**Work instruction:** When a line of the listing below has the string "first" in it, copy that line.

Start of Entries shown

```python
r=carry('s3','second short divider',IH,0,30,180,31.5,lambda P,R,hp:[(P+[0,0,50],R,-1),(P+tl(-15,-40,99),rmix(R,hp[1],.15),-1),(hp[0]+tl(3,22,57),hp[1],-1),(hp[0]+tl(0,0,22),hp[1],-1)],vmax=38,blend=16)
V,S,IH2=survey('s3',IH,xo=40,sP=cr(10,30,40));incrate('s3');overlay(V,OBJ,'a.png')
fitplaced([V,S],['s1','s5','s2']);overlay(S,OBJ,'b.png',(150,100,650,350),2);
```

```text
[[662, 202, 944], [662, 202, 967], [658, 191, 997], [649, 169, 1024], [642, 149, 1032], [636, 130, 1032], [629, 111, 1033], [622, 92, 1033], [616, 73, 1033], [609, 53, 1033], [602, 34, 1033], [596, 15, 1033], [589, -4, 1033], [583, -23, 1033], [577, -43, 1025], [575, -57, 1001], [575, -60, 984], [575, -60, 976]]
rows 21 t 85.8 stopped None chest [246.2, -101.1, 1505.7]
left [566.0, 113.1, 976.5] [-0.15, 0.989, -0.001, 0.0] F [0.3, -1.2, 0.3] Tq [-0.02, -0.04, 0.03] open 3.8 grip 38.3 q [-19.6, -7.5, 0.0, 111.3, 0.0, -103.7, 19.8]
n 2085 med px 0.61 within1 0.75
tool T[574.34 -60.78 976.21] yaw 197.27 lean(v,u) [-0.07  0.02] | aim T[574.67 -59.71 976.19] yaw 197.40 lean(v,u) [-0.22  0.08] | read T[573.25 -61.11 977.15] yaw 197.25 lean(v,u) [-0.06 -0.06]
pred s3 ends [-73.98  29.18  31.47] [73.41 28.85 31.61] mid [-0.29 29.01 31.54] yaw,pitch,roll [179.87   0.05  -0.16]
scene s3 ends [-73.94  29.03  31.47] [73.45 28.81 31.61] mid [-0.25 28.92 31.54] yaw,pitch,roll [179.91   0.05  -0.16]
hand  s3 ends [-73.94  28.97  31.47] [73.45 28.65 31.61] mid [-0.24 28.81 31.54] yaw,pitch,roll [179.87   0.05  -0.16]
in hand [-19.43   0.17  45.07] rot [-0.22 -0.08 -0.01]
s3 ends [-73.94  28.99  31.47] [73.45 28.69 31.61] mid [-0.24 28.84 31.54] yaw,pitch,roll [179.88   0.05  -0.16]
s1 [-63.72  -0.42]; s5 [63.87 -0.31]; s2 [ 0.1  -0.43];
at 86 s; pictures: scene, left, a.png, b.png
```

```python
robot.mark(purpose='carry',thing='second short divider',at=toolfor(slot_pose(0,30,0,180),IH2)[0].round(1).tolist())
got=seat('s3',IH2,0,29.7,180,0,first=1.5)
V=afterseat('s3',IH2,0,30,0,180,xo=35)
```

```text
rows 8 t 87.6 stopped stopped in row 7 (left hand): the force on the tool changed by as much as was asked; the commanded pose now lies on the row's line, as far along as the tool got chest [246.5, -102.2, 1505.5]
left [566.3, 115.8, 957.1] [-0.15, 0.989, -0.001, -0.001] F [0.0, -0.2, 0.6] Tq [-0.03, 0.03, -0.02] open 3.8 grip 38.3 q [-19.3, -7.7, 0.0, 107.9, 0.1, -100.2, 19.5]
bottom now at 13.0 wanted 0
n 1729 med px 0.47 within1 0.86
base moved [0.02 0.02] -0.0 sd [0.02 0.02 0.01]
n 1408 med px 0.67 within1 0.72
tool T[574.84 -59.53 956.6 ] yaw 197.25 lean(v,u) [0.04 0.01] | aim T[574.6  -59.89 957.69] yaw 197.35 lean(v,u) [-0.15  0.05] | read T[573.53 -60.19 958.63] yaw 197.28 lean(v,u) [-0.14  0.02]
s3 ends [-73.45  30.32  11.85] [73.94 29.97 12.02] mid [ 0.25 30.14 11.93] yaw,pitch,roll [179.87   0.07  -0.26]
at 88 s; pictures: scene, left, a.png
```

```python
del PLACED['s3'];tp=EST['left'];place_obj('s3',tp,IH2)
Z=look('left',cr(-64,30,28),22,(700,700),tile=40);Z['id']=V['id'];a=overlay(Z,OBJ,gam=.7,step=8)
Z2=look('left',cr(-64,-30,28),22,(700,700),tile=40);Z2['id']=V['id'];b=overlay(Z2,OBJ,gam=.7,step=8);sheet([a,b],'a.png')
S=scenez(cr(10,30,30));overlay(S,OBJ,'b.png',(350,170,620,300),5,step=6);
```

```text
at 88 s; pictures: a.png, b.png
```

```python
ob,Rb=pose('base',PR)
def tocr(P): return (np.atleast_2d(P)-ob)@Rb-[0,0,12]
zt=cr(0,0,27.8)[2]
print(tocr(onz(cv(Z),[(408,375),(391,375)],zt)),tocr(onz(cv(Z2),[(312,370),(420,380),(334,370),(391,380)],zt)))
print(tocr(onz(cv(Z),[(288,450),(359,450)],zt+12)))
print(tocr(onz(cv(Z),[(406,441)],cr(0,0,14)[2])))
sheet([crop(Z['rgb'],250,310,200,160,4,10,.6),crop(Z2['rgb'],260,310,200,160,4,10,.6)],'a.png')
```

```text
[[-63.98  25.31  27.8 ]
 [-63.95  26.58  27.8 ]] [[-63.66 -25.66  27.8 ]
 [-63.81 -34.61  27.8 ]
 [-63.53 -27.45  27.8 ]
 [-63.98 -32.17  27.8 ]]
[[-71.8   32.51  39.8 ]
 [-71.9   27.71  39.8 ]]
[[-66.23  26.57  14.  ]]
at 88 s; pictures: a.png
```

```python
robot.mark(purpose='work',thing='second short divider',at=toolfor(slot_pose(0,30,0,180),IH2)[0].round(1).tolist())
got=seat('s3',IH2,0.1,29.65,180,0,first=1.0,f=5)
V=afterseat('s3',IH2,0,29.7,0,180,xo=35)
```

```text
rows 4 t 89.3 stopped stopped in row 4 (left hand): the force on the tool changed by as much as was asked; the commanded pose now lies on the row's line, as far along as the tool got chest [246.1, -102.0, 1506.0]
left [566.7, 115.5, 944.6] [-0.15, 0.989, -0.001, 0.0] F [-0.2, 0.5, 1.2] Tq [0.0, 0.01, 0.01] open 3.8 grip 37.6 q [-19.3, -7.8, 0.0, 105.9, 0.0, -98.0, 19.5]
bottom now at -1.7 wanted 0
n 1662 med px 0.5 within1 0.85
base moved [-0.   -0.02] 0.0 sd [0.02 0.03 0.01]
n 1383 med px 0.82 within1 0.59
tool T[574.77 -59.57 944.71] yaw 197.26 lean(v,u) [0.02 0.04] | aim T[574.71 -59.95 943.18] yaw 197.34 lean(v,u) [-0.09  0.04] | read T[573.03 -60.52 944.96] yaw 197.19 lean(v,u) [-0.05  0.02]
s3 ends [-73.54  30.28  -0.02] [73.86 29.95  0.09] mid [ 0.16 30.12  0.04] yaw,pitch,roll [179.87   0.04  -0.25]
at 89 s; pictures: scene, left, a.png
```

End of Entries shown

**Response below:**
got=seat('s3',IH2,0,29.7,180,0,first=1.5)
got=seat('s3',IH2,0.1,29.65,180,0,first=1.0,f=5)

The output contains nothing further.